Всё, что он теперь делал, что видел и слышал, складывалось в строчки на экране, через которые он мог прикоснуться к Сэму. Он представлял, как Сэм отреагирует, прочитав об этом. Он старался запомнить каждую мелочь, деталь, чтобы рассказать о ней. По вечерам он снова прокручивал события дня, делая мысленные наброски будущего письма.
Порой он ловил себя на мысли, что именно так, наверное, сходят с ума. Кто-то начинает видеть всякое, кто-то — разговаривает сам с собой, а он пишет письма в никуда (хотя очень хотелось верить, что нет). Но ему было плевать. Он и так давно уже ненормальный.
***
Дин посмотрел на список отправленных писем — вместе с сегодняшним их было тринадцать — и поморщился. Он не считал себя суеверным, но число всё равно вызывало подсознательную дрожь. А может, это из-за того, что прошло почти три месяца.

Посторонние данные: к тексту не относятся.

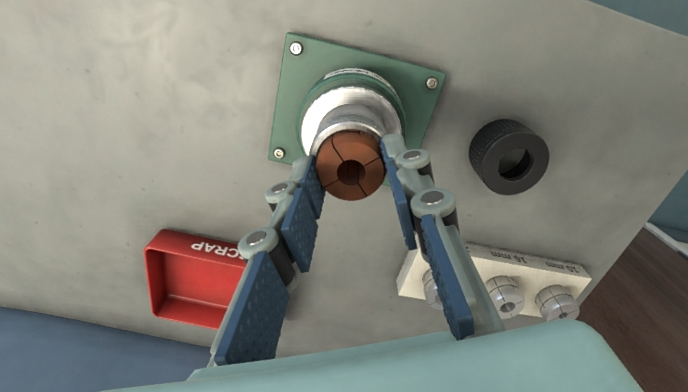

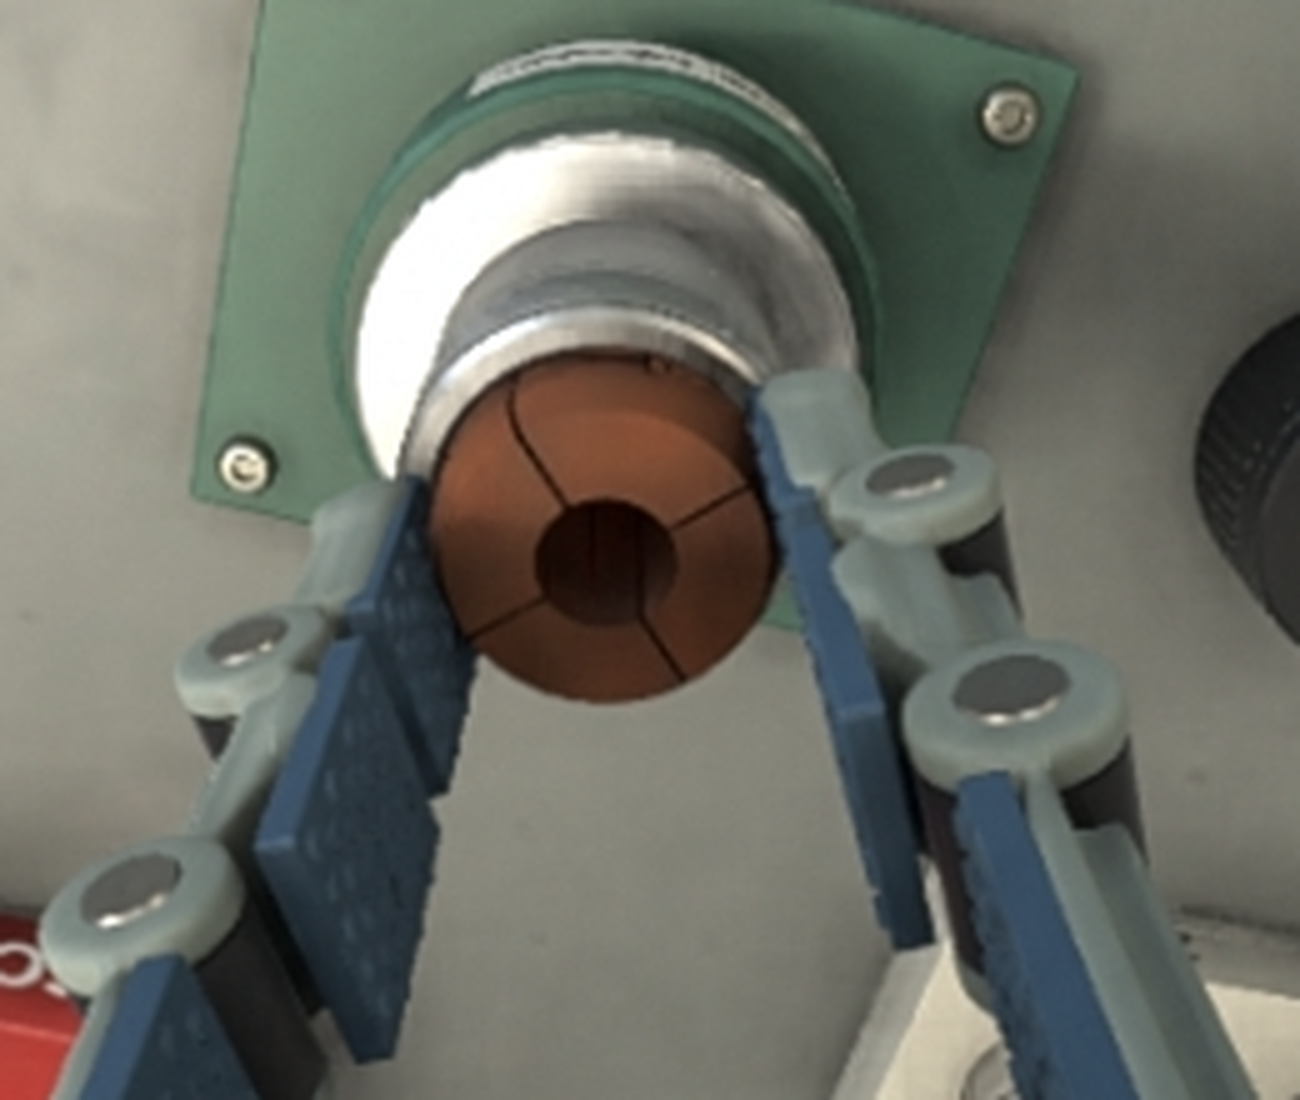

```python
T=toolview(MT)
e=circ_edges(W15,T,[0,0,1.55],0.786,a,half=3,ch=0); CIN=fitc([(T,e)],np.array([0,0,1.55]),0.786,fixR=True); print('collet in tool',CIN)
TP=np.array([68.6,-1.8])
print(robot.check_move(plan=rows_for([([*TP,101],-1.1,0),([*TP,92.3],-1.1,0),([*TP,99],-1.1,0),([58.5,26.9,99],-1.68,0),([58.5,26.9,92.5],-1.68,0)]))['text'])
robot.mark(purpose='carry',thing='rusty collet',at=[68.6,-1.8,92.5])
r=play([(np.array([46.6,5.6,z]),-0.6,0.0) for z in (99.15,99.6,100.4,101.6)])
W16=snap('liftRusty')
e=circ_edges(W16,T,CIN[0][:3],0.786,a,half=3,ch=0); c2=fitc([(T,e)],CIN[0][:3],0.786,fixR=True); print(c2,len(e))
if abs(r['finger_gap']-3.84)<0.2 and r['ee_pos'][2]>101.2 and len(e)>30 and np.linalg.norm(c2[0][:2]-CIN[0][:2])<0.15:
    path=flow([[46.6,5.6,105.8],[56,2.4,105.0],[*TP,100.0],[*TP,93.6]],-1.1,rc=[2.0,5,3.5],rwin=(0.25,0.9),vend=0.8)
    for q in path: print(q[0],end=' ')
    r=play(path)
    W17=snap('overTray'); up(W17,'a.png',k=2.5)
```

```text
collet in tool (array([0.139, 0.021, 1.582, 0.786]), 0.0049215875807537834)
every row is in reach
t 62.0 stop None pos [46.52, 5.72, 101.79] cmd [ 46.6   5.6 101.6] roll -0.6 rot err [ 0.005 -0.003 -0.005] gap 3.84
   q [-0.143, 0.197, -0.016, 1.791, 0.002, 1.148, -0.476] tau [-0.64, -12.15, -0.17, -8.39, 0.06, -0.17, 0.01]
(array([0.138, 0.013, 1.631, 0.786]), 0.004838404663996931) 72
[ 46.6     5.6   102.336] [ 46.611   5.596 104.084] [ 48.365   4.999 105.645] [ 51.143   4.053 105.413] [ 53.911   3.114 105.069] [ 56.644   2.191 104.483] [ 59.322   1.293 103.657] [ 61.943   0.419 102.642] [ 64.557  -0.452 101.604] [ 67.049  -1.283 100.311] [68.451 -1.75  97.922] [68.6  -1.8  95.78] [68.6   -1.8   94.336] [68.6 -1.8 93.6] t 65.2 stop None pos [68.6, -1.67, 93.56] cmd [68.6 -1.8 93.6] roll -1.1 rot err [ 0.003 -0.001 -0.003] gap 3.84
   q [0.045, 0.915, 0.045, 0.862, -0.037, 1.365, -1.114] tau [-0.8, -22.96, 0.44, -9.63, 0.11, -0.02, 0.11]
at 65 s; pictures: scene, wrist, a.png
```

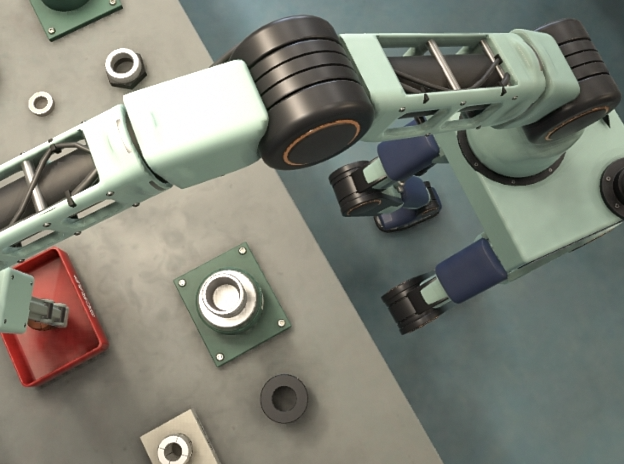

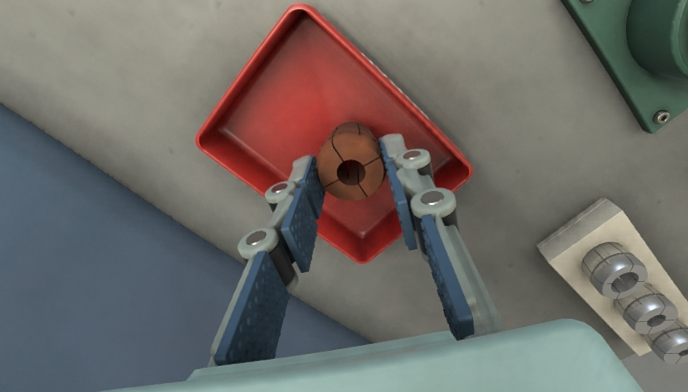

Три месяца безжалостной тишины.
Дин вздохнул и поднялся из-за стола, чтобы подготовиться ко сну. Последняя охота выдалась особенно тяжёлой, хотя и обошлось без серьёзных травм, и он хотел лишь скорее лечь и уснуть. Это было хорошо. В таком состоянии не будет кошмаров, не будет вообще никаких снов, которых Дин теперь опасался не меньше. Тех, в которых Сэм его обнимал и смотрел с нежностью. Они оставляли разбитым и отравляли разум на несколько дней. Уж лучше кошмары.

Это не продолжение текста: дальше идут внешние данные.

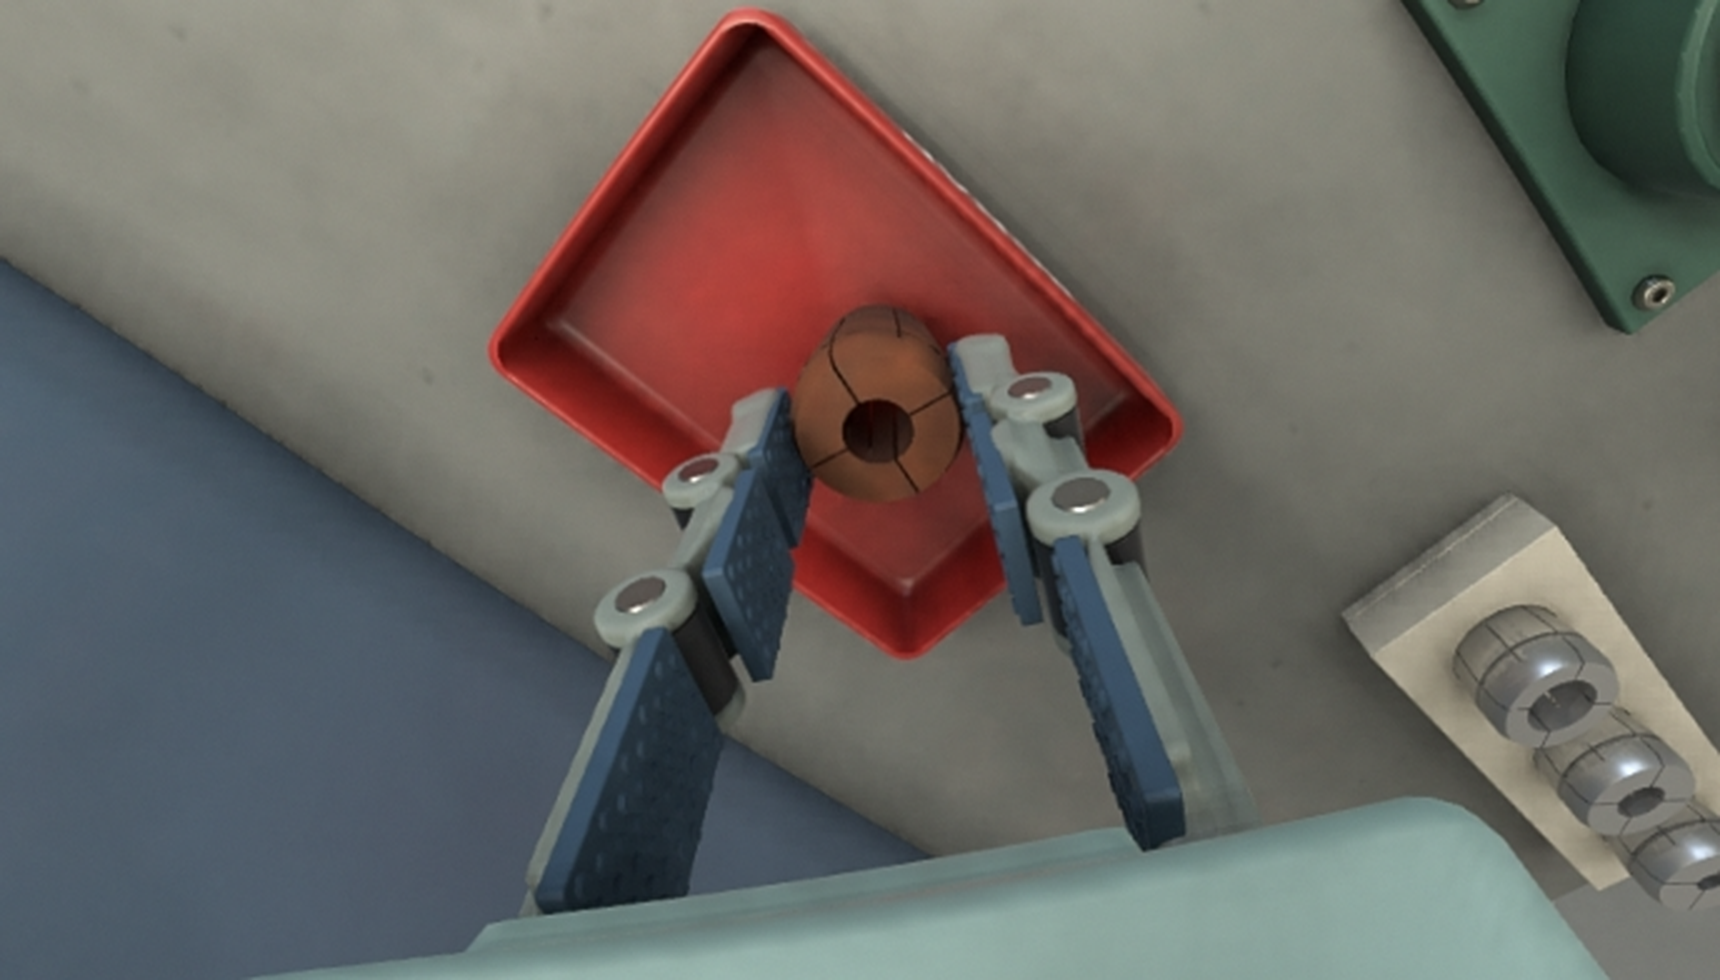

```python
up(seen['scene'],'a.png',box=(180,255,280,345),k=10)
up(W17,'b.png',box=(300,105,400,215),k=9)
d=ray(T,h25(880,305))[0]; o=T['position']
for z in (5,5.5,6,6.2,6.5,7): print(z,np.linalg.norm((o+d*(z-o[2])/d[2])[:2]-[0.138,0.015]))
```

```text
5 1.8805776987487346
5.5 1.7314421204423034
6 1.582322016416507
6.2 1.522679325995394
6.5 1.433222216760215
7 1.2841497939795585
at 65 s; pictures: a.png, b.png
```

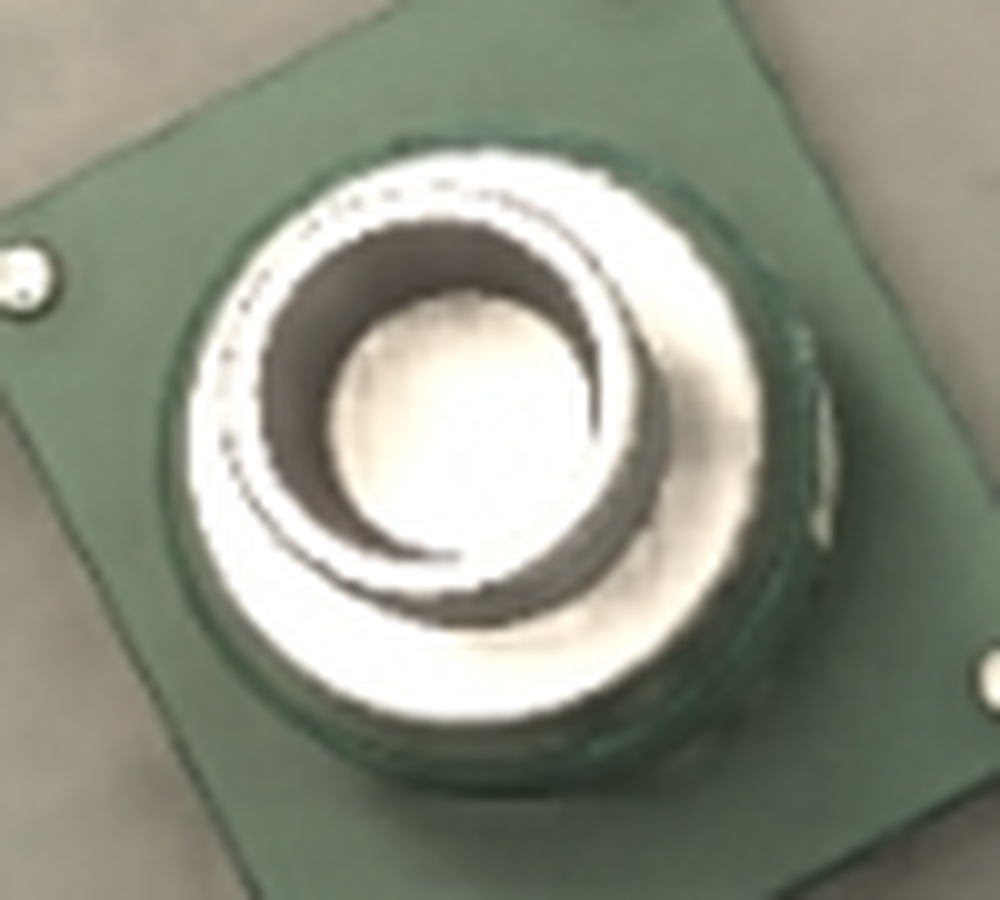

Покончив с вечерней рутиной в ванной, он вернулся в комнату и собирался выключить свет, как раздался звонок. Это мог быть только Бобби, хотя обычно он не звонил так поздно, так что Дин насторожился, не ожидая ничего хорошего.
Но это был не Бобби.
Это был Сэм.
На секунду Дин растерялся. Не поверил глазам.

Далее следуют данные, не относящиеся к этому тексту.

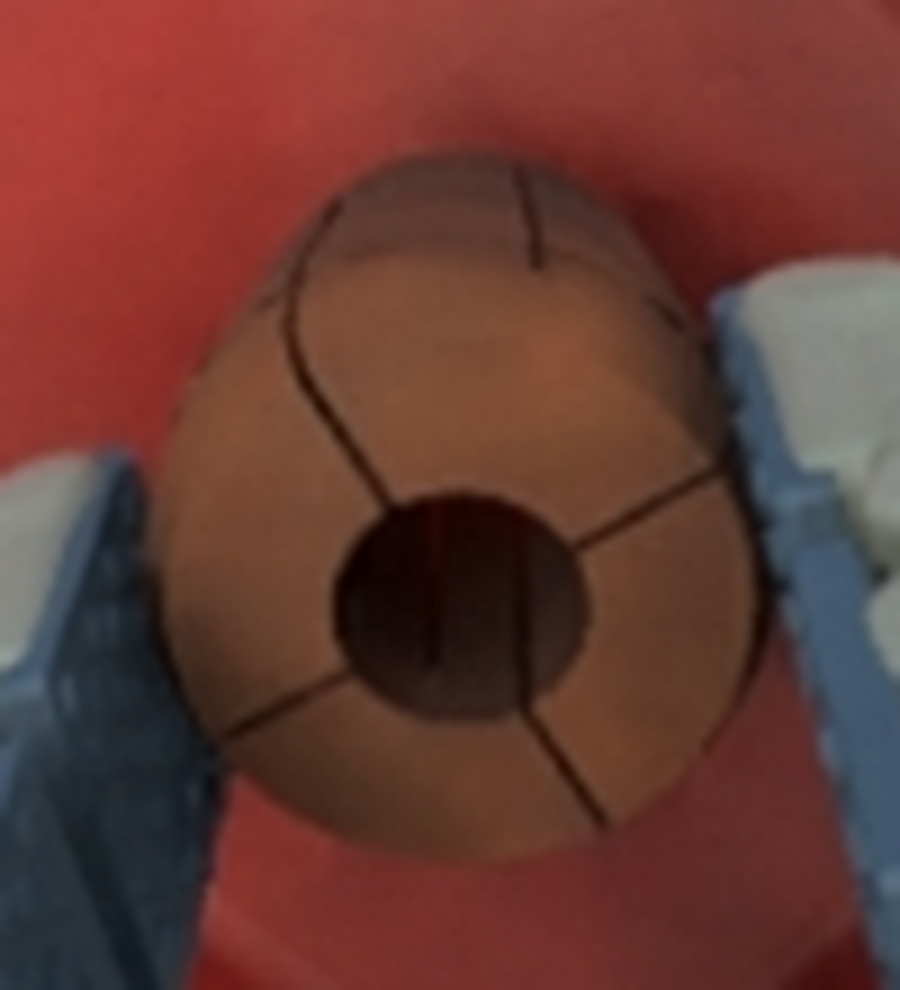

Из-за шока он чуть не сбросил звонок, но, видимо, последние крохи здравого смысла его ещё не покинули. Дрожащей рукой он принял вызов и, всё ещё не веря, поднёс телефон к уху.
— Сэм? — прохрипел Дин, почему-то ожидая услышать кого-то другого. Сэм не мог позвонить сам. Зачем ему это делать? Или он случайно набрал не тот номер и вот-вот сбросит, как только поймёт ошибку. Но с той стороны раздалось:
— Привет, Дин. — И Дин едва не заплакал. Все внутренности словно вынули, оставив от него только оболочку. Но не было боли. Была лёгкость, невесомость. Было облегчение. Как будто он вырвался за пределы земного тела. И не осталось и следа усталости. Он мог бы свернуть горы. Перевернуть мир. Он мог бы всё, потому что этот голос давал силы. В этом голосе была жизнь. Он и был самой жизнью.
Сэм
Они начали созваниваться регулярно, раз в несколько дней, и разговаривали ни о чём: охоте, работе, погоде, последних событиях. Но ни разу не поднимали ту самую тему, аккуратно избегая её, словно неразорвавшуюся мину.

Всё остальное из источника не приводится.